Background
The Program features three progressive steps: Introductory, Intermediate, and Advanced, each building on the prior step. At each step, employers are expected to achieve specific goals and complete defined actions across seven elements OSHA believes are critical to a successful safety and health culture: (1) management leadership; (2) worker participation; (3) hazard identification and assessment; (4) hazard prevention and control; (5) education and training; (6) program evaluation and improvement; and (7) communication and coordination for host employers, contractors, and staffing agencies. Participants use a Safety Champions Tracker to monitor their progress through each step. Notably, participants must continue meeting criteria from previously completed steps as they progress through the Program.
Below is a summary of what OSHA expects employers to accomplish during each step in the Program.
- Introductory step – Employers focus on foundational actions like developing written safety and health policies, establishing safety committees, creating initial hazard inventories, and building training plans.

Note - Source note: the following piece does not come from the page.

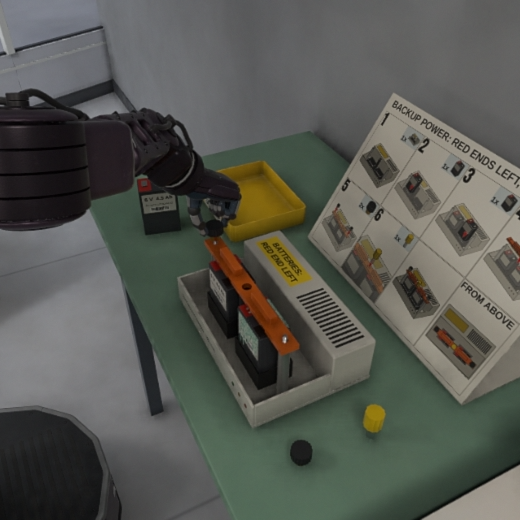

- Intermediate step – Employers implement the programs developed in the Introductory step, increase worker involvement, conduct regular hazard inspections at least semi-annually, and provide refresher training.

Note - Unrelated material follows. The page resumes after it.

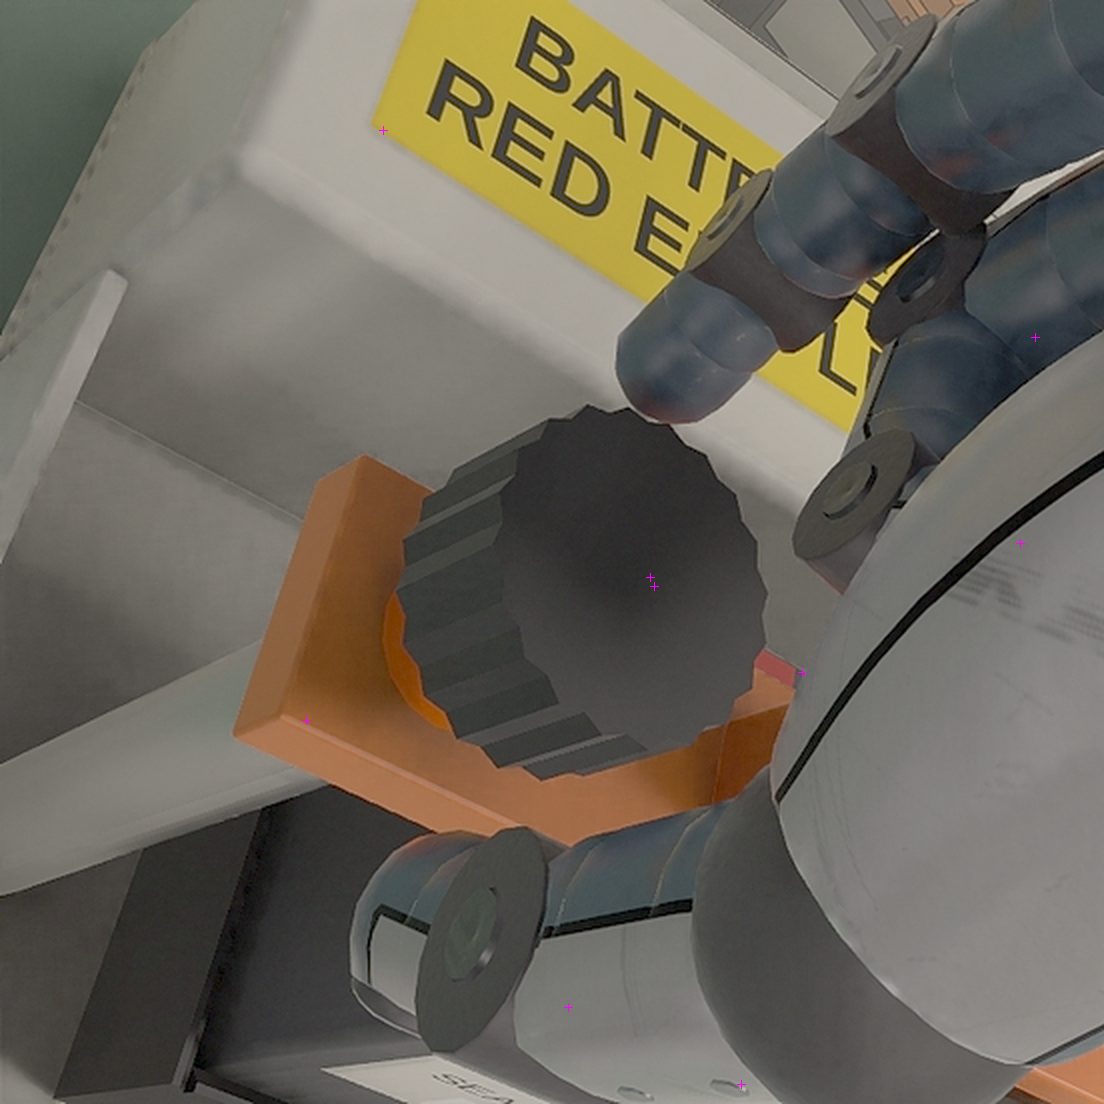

- Advanced step – Employers are expected to demonstrate mature, fully integrated safety and health programs with continuous improvement processes, routine self-inspections at least monthly, and annual trend analyses of safety and health data.
Role of Special Government Employees
Participants can work through the Program independently or with the assistance of an SGE assigned by OSHA. SGEs may review safety and health program documentation, provide feedback on progress, and answer questions on an as-needed basis. When a participant believes it has completed all actions within a step, OSHA will assign an SGE to conduct a formal review. The SGE may then recommend the participant for step completion or identify areas where further progress is needed.
Implications for employers
Though employers may view the Program with a healthy dose of skepticism, the Program represents a shift in OSHA’s posture toward employer engagement. Employers should consider whether participation, or even informal use of the Program framework as a self-assessment benchmark, could help improve their safety and health program performance and compliance posture. The structured, step-based approach may be particularly useful for organizations looking to formalize safety practices, engage workers in safety initiatives, and build a documented track record of continuous improvement. Also, because of the Program’s step-by-step approach, employers should participate in the Program only if they are focused on continuous improvement of their safety and health programs.
The Program operates separately from OSHA’s enforcement activities, and OSHA has made clear that participation has no impact on any enforcement activity or determination. Though a strong safety program may reduce the risk of workplace incidents that may trigger an inspection, employers should not participate in the Program with the expectation that it will shield them from an OSHA inspection or citations.
Additional resources on the Safety Champions Program are available on OSHA’s dedicated webpage.